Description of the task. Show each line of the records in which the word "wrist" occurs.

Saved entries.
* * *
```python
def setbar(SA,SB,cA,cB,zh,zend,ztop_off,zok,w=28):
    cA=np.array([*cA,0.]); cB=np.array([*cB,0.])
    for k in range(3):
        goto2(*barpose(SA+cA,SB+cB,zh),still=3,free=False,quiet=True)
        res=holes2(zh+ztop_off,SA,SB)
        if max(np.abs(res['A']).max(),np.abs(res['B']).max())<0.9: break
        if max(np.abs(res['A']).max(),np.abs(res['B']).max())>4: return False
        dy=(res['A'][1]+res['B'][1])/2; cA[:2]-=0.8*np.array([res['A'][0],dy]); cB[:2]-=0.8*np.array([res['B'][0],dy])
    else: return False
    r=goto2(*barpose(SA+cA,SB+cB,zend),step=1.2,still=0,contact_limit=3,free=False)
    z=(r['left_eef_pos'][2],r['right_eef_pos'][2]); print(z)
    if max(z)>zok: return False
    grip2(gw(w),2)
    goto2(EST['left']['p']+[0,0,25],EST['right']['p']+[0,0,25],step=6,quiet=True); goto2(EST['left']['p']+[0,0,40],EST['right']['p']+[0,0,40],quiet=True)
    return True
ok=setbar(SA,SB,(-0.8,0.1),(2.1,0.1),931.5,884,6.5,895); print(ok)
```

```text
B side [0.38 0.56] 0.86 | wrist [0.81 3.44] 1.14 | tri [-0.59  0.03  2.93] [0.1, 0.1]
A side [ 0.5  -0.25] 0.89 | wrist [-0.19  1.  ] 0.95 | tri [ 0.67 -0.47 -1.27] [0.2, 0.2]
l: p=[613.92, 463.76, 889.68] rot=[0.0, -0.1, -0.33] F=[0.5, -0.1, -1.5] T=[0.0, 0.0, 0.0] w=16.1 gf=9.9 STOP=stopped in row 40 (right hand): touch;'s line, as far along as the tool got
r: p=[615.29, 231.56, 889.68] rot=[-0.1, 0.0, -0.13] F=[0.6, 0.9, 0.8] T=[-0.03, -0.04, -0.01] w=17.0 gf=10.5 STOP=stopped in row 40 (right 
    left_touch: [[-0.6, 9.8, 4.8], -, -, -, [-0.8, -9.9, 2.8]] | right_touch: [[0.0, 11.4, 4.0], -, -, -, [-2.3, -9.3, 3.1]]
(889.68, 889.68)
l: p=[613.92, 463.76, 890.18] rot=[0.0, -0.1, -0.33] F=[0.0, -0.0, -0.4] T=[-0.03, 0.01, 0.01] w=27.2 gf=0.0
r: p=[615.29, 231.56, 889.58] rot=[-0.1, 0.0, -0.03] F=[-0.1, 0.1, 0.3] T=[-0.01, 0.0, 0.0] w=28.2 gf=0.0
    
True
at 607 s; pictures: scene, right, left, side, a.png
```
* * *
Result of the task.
B side [0.38 0.56] 0.86 | wrist [0.81 3.44] 1.14 | tri [-0.59  0.03  2.93] [0.1, 0.1]
A side [ 0.5  -0.25] 0.89 | wrist [-0.19  1.  ] 0.95 | tri [ 0.67 -0.47 -1.27] [0.2, 0.2]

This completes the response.